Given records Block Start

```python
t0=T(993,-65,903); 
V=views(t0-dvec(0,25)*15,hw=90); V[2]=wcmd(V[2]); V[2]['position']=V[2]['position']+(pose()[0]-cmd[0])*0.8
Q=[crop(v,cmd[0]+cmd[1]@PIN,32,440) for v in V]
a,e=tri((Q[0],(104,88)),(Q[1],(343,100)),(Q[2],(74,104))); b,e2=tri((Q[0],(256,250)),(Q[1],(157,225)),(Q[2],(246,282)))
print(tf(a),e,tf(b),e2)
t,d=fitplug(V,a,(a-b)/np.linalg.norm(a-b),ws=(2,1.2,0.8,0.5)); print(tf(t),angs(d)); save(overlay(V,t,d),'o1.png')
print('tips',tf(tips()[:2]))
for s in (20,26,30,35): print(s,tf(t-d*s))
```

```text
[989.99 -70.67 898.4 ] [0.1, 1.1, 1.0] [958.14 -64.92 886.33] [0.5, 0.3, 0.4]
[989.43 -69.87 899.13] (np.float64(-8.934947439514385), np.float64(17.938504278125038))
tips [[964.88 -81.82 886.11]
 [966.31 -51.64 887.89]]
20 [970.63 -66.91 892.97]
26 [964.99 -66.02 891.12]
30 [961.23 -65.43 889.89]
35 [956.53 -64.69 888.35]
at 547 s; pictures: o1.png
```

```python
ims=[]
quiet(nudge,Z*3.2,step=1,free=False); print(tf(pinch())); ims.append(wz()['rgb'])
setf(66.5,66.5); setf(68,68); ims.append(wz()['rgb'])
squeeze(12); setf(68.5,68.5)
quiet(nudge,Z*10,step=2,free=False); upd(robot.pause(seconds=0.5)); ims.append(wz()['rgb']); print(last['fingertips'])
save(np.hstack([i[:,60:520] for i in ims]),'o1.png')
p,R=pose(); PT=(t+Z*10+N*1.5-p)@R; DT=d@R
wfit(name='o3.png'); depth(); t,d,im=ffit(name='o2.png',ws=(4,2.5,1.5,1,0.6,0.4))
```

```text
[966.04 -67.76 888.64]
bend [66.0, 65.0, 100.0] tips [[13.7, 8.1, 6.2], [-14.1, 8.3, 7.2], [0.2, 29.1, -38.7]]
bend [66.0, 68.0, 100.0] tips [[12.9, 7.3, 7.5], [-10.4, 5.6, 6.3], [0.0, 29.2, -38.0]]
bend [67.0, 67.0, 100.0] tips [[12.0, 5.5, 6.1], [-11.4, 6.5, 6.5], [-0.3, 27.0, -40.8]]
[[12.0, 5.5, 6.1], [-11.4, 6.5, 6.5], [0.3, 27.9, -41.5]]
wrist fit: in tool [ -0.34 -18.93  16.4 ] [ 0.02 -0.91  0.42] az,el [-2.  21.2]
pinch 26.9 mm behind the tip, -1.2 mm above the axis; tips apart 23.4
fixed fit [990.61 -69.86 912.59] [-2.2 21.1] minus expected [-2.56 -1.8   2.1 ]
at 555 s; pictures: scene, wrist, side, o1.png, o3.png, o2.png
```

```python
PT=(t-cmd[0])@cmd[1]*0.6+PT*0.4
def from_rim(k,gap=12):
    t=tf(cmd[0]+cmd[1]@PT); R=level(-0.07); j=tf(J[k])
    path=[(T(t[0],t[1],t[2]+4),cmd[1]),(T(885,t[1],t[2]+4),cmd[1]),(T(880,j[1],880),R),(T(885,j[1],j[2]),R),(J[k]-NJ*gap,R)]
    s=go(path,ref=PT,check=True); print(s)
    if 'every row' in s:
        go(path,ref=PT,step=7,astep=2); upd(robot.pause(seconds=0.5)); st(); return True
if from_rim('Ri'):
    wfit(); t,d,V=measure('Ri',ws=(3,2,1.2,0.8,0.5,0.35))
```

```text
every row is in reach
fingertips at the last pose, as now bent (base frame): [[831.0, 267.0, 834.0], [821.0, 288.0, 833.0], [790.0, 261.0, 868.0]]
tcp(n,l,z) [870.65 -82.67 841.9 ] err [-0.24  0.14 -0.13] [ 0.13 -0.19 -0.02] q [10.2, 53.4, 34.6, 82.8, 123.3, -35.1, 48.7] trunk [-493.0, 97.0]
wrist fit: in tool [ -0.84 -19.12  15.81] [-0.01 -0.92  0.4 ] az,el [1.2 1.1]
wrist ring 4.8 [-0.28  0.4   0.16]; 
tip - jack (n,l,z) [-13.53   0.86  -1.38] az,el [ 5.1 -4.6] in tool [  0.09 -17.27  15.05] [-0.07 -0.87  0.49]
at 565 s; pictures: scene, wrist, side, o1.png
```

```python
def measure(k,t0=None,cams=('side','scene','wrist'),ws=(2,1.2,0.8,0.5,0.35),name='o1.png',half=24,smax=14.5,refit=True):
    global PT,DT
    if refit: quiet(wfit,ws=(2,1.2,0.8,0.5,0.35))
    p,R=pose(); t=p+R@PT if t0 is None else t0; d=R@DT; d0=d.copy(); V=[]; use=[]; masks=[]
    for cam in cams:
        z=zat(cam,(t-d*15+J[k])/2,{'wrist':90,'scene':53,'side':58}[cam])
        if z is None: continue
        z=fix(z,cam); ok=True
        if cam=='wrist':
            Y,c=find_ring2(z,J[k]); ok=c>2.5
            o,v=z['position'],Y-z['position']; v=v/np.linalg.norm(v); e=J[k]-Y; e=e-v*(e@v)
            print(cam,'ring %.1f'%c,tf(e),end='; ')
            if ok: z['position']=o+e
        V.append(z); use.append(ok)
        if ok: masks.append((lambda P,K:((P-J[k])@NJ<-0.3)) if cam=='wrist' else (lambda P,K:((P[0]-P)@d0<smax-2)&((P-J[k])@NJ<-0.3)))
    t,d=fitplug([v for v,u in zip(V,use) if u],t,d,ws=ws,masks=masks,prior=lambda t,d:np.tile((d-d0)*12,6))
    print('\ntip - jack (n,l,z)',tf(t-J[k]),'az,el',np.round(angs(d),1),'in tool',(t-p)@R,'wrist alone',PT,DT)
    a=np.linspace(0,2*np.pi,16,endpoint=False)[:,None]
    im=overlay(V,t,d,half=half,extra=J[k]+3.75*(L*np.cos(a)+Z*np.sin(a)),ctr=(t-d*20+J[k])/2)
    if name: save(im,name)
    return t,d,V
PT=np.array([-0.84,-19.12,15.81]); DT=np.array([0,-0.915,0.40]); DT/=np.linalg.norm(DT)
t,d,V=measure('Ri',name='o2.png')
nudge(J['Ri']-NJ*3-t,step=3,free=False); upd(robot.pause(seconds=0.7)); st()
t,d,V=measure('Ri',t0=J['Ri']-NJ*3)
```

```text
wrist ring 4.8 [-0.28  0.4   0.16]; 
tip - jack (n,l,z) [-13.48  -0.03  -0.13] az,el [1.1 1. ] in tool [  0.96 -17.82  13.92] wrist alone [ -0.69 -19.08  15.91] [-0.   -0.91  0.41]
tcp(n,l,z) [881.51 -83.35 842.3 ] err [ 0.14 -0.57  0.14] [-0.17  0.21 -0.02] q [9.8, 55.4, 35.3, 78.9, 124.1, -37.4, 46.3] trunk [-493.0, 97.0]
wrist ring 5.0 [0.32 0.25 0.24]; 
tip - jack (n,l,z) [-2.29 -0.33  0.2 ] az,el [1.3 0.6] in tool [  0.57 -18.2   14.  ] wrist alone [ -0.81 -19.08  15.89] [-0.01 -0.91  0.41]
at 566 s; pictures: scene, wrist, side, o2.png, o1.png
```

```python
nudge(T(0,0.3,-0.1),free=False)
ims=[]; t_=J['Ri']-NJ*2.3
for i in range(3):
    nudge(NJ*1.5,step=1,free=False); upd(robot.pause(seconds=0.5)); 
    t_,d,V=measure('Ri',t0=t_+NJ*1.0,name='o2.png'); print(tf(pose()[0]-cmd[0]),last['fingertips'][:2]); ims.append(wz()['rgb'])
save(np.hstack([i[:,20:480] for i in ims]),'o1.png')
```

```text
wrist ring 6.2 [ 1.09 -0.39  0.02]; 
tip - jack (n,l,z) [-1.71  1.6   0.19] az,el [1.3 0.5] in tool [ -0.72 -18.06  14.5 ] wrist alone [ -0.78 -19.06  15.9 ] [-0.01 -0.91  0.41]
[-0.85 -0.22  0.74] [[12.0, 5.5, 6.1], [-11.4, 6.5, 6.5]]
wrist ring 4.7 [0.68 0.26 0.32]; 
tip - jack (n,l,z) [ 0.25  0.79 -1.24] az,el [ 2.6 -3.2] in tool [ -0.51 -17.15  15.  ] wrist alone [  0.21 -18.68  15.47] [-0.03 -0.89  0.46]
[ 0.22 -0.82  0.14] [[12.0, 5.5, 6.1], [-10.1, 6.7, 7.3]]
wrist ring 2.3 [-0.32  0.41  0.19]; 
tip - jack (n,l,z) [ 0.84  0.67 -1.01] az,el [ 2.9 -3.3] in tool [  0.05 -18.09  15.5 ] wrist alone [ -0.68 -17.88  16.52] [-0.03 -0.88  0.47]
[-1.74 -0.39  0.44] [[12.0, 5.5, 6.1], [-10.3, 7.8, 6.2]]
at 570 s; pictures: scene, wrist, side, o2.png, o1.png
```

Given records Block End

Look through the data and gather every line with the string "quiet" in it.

quiet(nudge,Z*3.2,step=1,free=False); print(tf(pinch())); ims.append(wz()['rgb'])
quiet(nudge,Z*10,step=2,free=False); upd(robot.pause(seconds=0.5)); ims.append(wz()['rgb']); print(last['fingertips'])
    if refit: quiet(wfit,ws=(2,1.2,0.8,0.5,0.35))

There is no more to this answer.